Dirty data negatively affects workflows, marketing efforts, and your customers’ experience. It can even get you into legal trouble.
What is Dirty Data?
How data gets dirty
Duplicate data refers to records that partially or fully share the same information. They come when the same information is entered multiple times, sometimes in different formats. A typical duplicate dirty data example is when one customer exists in your CRM multiple times. This often happens because the customer’s name is written slightly differently each time (Ellie H. Rhodes, Ellie Hannah Rhodes, Eleanor H. Rhodes, Eleanor Hannah Rhodes)
Because customer information is scattered across different records, duplicate customer data leads to:
- Poor customer service
- Incorrect tracking and reporting
- Duplicate marketing targeting
Data that is not encrypted or access controlled is considered insecure. This means that it can be accessed by anyone within your company, and in some cases, even by third parties. Insecure data poses a risk to privacy and can also result in legal issues, as companies may be non-compliant with laws such as GDPR and CCPA.

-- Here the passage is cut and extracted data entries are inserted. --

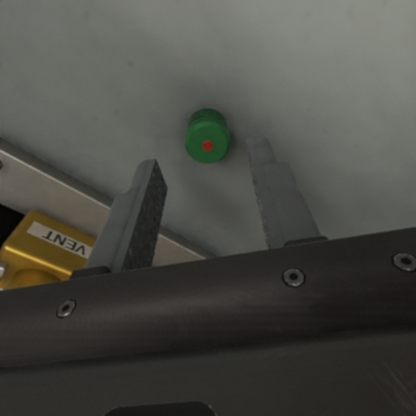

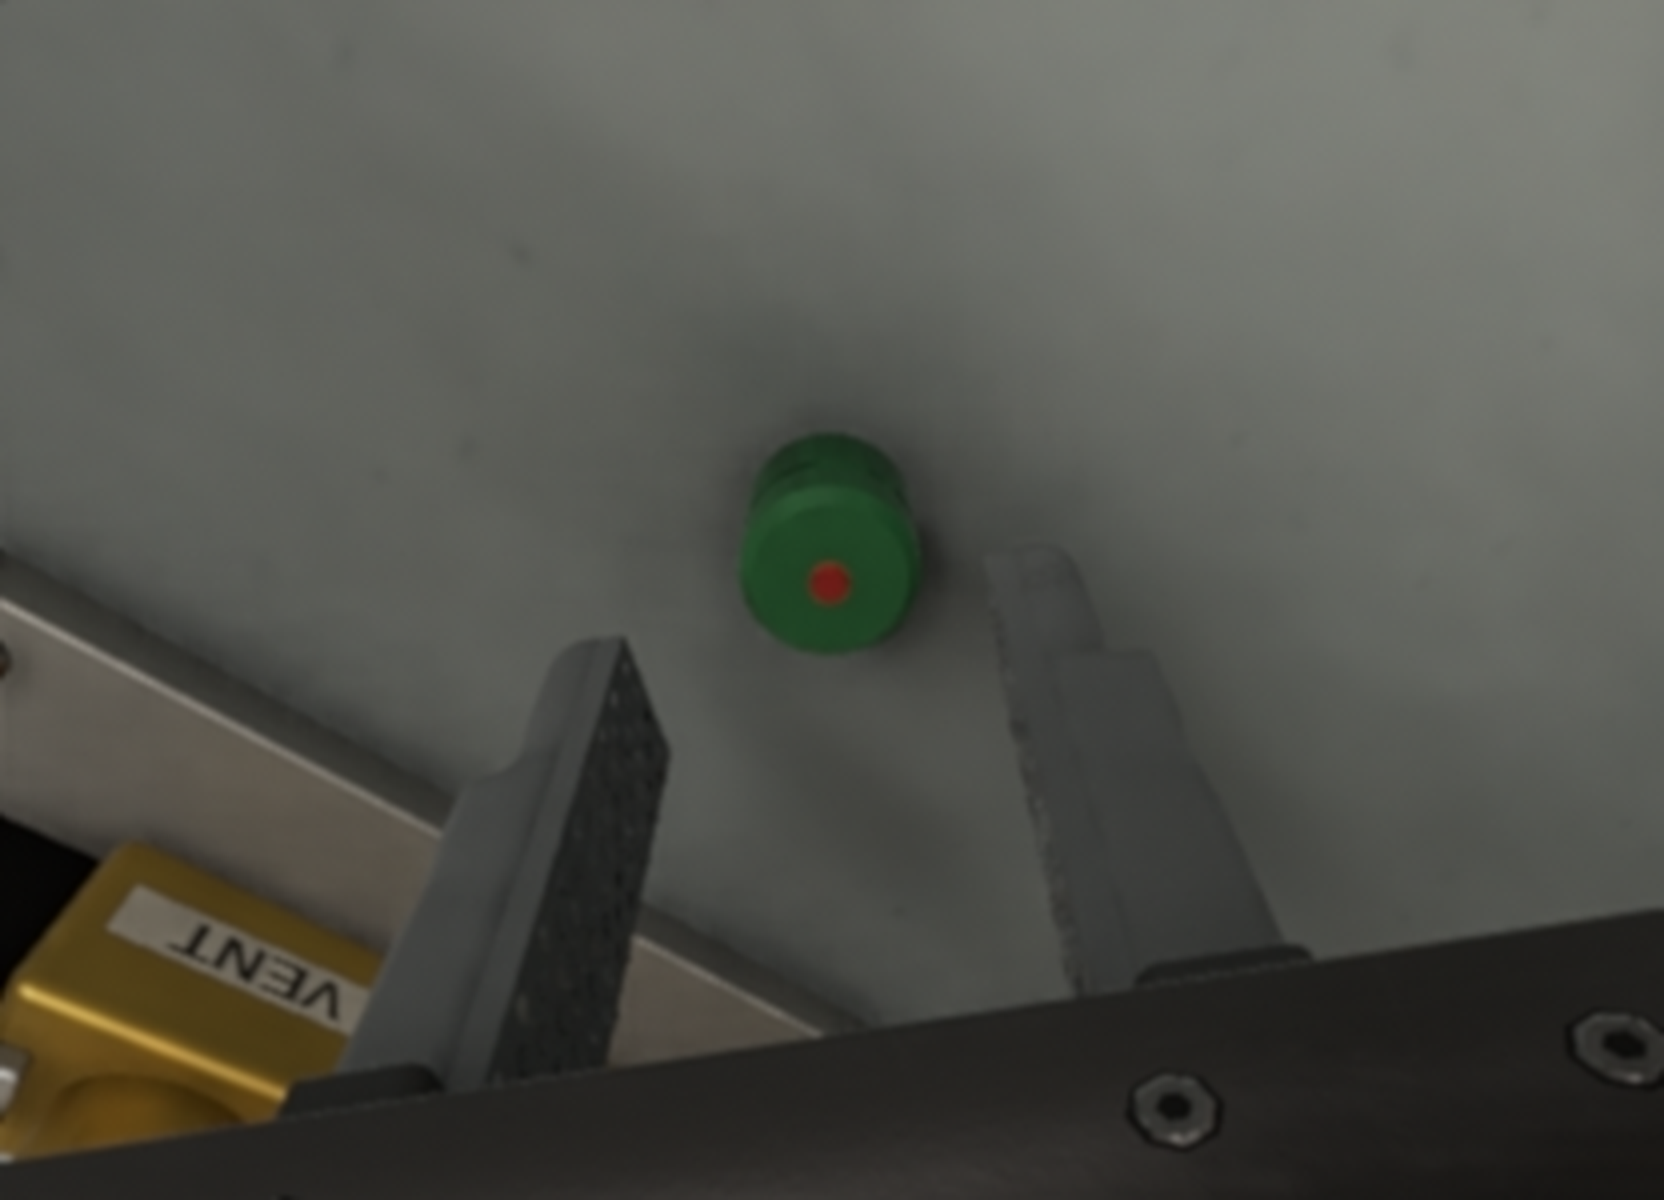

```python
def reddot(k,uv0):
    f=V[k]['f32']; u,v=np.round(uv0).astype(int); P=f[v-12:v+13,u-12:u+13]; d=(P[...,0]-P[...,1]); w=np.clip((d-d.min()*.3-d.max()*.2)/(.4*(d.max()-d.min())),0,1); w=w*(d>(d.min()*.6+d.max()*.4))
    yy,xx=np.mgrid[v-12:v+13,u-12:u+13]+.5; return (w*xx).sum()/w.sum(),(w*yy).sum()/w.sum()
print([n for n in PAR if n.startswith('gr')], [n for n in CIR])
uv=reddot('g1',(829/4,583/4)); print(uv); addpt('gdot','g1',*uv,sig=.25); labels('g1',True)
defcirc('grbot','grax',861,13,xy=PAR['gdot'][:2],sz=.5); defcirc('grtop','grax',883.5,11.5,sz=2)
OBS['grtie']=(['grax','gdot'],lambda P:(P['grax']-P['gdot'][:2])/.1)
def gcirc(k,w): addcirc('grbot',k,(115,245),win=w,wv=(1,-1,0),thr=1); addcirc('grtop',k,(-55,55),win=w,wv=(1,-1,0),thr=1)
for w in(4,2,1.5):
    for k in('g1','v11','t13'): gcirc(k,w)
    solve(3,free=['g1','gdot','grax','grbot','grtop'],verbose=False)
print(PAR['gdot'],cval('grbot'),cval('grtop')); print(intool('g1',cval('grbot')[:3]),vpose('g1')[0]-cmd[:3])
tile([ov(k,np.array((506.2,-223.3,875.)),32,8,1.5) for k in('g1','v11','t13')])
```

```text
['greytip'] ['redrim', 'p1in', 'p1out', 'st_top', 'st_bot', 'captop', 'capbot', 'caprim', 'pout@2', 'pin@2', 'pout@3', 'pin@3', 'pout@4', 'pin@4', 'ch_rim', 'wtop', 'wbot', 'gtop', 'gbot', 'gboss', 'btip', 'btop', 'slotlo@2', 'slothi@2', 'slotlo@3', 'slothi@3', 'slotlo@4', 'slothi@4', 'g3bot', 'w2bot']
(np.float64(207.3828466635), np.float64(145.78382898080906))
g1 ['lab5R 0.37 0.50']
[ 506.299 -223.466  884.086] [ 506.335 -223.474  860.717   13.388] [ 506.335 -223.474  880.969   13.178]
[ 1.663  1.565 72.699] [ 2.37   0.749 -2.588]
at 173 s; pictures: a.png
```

An example of dirty data that’s incomplete would be if your newsletter sign-up form has a field for the lead’s first name, but the field isn’t a required field. Leads can then sign up without leaving their name, rendering your personalised email campaigns less effective.
Inaccurate data is data that has errors or mistakes. For instance, if a customer makes a typo while entering their last name on one of your forms, the last name you have in your records is inaccurate. This is considered a dirty record.

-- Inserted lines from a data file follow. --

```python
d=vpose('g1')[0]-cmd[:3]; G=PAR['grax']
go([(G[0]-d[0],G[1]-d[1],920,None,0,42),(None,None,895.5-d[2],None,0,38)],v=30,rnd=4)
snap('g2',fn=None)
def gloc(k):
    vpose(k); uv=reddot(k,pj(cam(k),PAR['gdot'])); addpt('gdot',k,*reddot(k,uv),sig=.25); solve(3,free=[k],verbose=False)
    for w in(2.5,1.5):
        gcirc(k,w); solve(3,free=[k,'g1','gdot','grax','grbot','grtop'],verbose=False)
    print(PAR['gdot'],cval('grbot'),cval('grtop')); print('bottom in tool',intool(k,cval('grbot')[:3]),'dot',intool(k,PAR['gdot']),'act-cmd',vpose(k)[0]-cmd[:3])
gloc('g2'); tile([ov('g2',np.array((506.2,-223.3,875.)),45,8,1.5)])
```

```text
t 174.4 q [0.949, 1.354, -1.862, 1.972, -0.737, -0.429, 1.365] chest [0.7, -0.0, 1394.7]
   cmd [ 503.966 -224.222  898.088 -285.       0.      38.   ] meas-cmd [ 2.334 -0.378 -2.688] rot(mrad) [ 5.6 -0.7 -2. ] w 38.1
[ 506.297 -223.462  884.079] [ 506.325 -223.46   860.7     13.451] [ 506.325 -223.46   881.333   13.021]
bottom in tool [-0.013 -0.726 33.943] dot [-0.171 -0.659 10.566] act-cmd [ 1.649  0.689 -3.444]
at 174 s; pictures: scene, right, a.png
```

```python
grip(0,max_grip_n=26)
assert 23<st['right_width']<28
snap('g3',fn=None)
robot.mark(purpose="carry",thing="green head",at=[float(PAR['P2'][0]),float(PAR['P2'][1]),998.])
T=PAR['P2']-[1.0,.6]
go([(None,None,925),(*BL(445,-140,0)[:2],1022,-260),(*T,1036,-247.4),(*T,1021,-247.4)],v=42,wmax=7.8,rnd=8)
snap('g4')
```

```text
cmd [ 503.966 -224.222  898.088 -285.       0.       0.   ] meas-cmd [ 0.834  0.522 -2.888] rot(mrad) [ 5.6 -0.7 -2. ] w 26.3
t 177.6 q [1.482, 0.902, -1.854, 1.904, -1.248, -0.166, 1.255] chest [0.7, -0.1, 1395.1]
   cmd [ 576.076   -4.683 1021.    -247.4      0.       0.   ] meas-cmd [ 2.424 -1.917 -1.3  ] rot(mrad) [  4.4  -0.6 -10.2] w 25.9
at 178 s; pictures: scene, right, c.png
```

Outdated data is inaccurate not because it was entered incorrectly but because it used to be accurate, and now it isn’t anymore. For instance, if your CRM still shows a customer's old address even after they have moved.
Other examples of outdated data are:
- Phone numbers or email addresses that are no longer in use
- Titles of people who have since switched jobs
- Out-of-date email segments
Incorrect data refers to data that does not meet previously defined parameters. It is easier to prevent than to correct. For instance, if a customer uses a dropdown menu to enter their birthdate, the system will only permit them to choose one out of 12 months and one out of 31 days and does not allow them to select a birth year that would make them older than 120 years.
For example, inconsistent data or data redundancy happens when companies store the same information in different places without syncing it. This can be seen when a company stores customer information in both its CRM and email marketing tool.
To increase the data quality and prevent dirty data, organisations should incorporate methodologies to ensure the data's completeness, validity, consistency, and correctness.